ただし、直接EUに出願されたクローン商標・意匠のうち、EEA拠点の代理人が指定されている権利については、一時的な例外が認められています。EUと英国で交わされた離脱協定法によると、離脱から2024年1月1日までの3年間、UKIPOは上記の権利所有者に対して英国内に送達宛先を置くことを要求することができません。
改定による影響
この改定によって英国内の代理人を指定するための期間が短縮され、該当する権利が何らかの申立や請求を受けた際、所有者は早急に英国の代理人を探す必要に迫られます。間に合わなかった場合、保護を失う可能性もあります。
結果として、英国で登録された権利には英国の代理人を指定することが、これまで以上に有益となってきます。ここからは、改定の詳細や権利所有者が受ける影響について、さらに詳しくご紹介します。
従来の実務
英国商標および意匠の中には、英国内の代理人が指定されていないものがあります。
例えば、国際登録の権利所有者は、異議申立や第三者からの請求を受けない限りUKIPOから英国内での代理人指定を命じられることはありません。
同様に、EUIPO(EU知的財産庁)からも、EU拠点の代理人指定を命じられることはありません。英国のEU離脱後、マドリッド・プロトコルに基づく英国指定のEU商標・意匠が英国の登録簿にクローンされましたが、EEAや英国内の代理人が指定されていない権利が数多く生まれる結果となりました。
これまで、国際登録された権利が英国で異議申立や取消請求を受けた場合、UKIPOはその権利者またはWIPO(世界知的所有権機関)の代理人に対して従来方式の通知を行ってきました。これは、申立や請求があった事実を郵便で通知するとともに、2か月以内に英国内での代理人指定および答弁書の提出を求めるというものです。答弁書が提出されない場合、UKIPOは英国における国際登録が放棄されたものとみなします。

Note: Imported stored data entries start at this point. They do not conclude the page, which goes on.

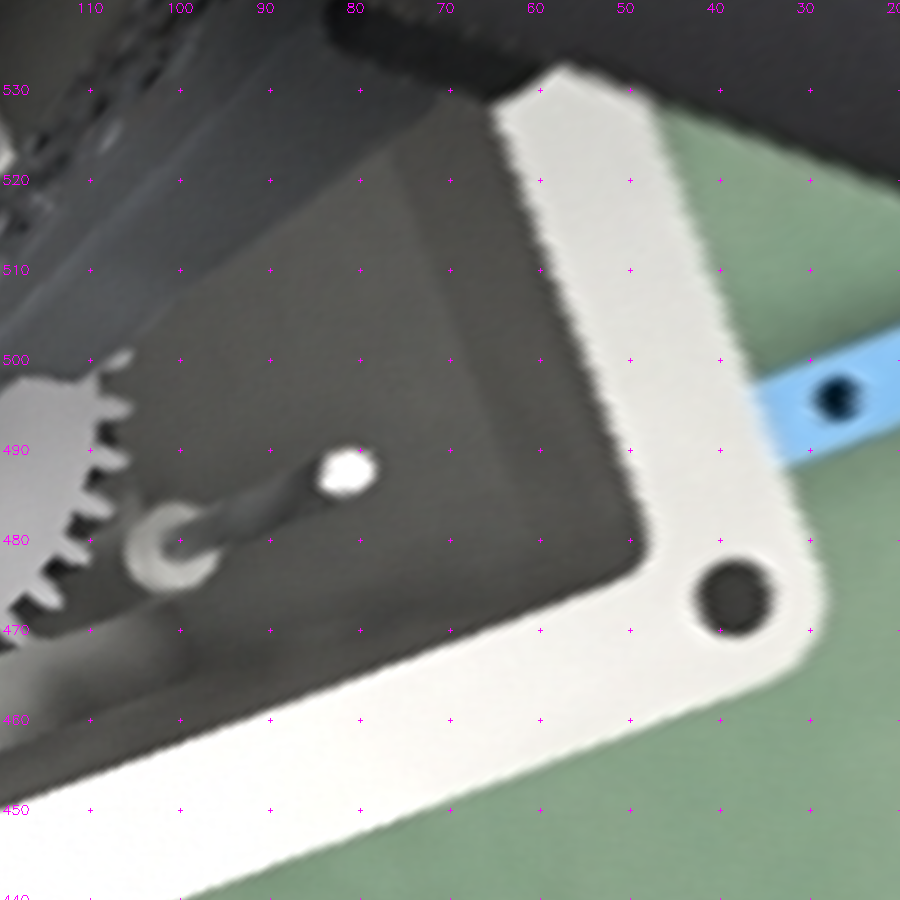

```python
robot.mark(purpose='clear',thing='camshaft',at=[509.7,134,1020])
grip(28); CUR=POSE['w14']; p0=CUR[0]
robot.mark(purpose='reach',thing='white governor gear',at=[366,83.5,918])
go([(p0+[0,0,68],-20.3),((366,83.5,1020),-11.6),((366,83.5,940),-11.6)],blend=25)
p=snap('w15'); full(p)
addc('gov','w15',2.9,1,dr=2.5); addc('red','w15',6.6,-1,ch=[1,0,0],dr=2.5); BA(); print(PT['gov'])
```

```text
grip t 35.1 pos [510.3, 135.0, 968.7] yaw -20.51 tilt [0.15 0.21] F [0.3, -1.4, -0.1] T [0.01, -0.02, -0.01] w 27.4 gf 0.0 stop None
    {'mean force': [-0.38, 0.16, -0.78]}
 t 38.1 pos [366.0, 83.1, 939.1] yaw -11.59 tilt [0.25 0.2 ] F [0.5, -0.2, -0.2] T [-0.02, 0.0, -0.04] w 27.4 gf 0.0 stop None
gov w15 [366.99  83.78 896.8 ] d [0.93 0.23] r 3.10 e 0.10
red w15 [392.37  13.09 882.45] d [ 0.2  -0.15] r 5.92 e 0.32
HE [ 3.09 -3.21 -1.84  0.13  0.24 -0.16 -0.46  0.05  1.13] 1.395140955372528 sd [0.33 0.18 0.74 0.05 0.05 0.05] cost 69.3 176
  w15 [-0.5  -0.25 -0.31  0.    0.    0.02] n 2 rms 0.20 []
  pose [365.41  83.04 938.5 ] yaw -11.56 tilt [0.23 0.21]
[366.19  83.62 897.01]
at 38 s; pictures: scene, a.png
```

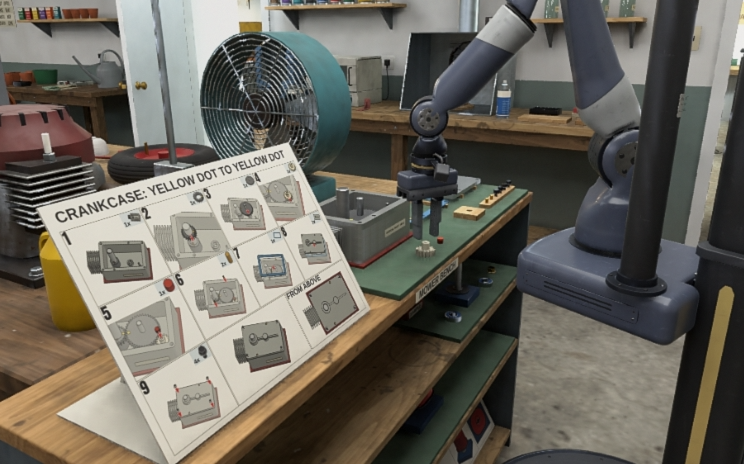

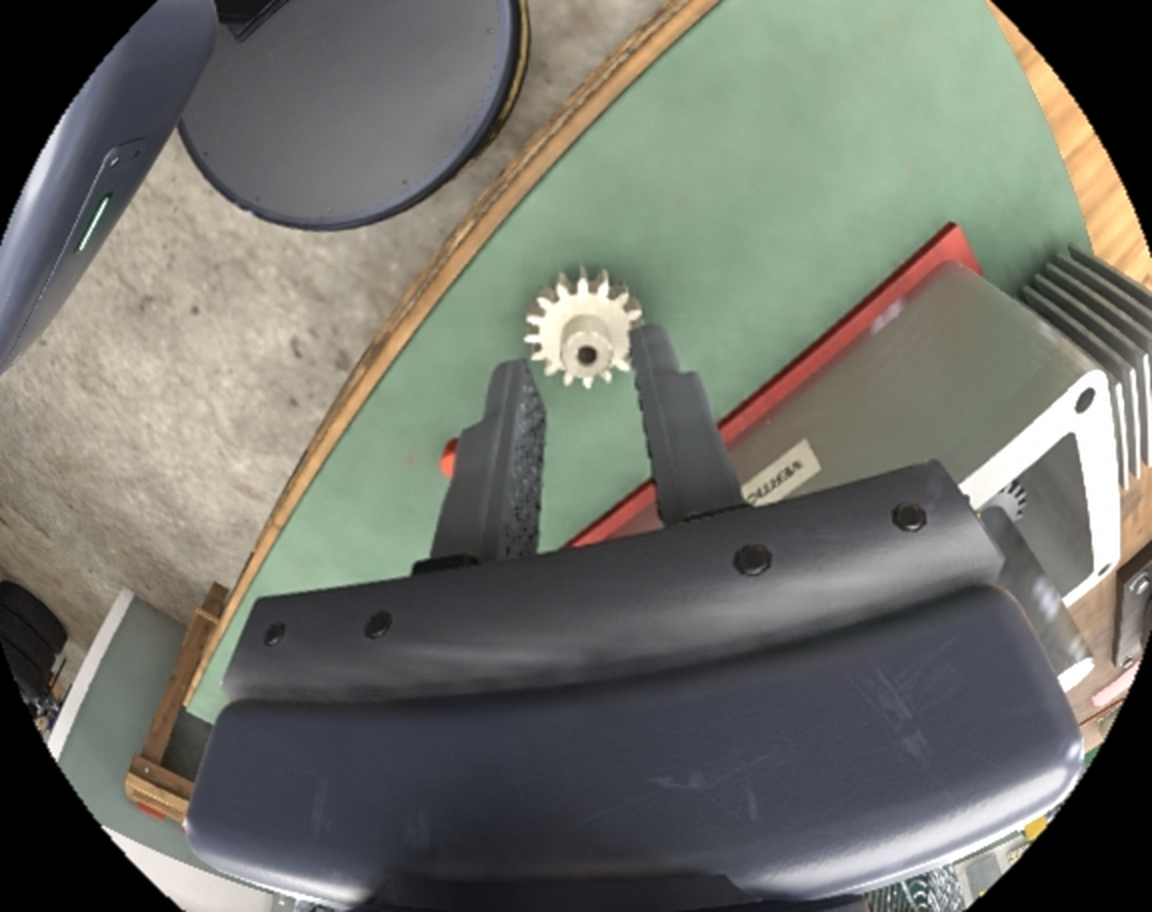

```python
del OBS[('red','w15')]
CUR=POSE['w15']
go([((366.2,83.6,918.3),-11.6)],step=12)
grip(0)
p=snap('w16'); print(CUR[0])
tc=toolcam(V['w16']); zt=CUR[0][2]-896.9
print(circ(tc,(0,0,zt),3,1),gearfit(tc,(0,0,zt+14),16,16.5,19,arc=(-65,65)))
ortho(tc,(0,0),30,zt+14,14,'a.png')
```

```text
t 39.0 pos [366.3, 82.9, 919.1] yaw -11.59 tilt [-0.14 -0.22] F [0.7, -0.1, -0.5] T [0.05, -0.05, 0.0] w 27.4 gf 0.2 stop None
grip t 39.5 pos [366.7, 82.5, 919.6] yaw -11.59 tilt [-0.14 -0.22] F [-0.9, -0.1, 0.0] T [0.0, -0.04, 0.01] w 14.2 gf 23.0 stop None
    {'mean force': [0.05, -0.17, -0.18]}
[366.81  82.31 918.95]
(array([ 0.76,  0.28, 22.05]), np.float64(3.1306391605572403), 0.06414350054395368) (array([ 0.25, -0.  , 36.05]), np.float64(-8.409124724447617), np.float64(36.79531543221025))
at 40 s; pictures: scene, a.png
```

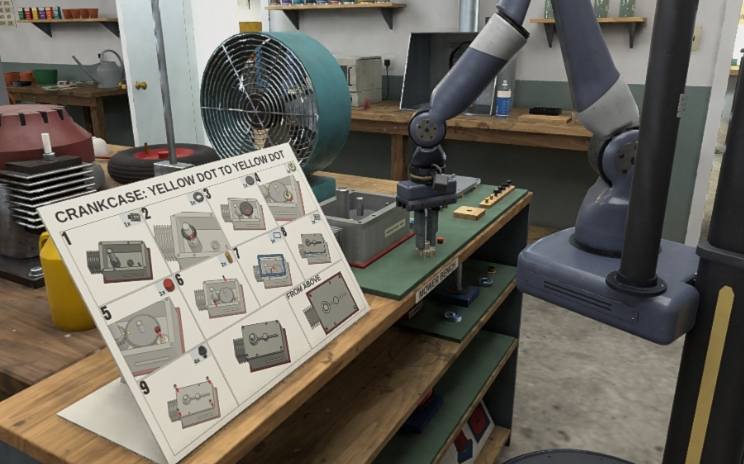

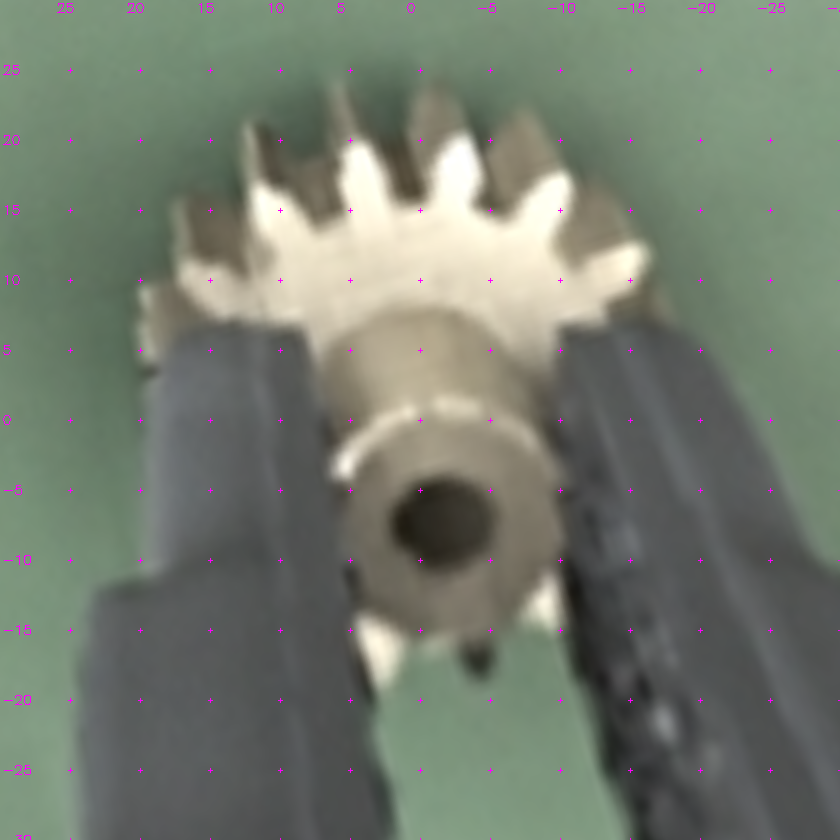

しかし最近、この方式は公的な効力を持たない、という主旨の法的判断※が下され、UKIPOは取消請求および異議申立それぞれの実務を改定し、これが即日施行されることになりました。
※マークス&クラークのギャレス・ジェンキンスとカーステン・ギルバートが担当した、アポインテッドパーソン(注:指名/指定された人物)の判決
今後の展望
取消請求
先述のように、英国拠点の代理人を指定していない権利が取消請求を受けた場合、UKIPOは所有者およびWIPOの代理人へ郵便で通知を行うとともに、英国の代理人を指定するため1か月の期間を設定します。その後の手順は以下の通りです。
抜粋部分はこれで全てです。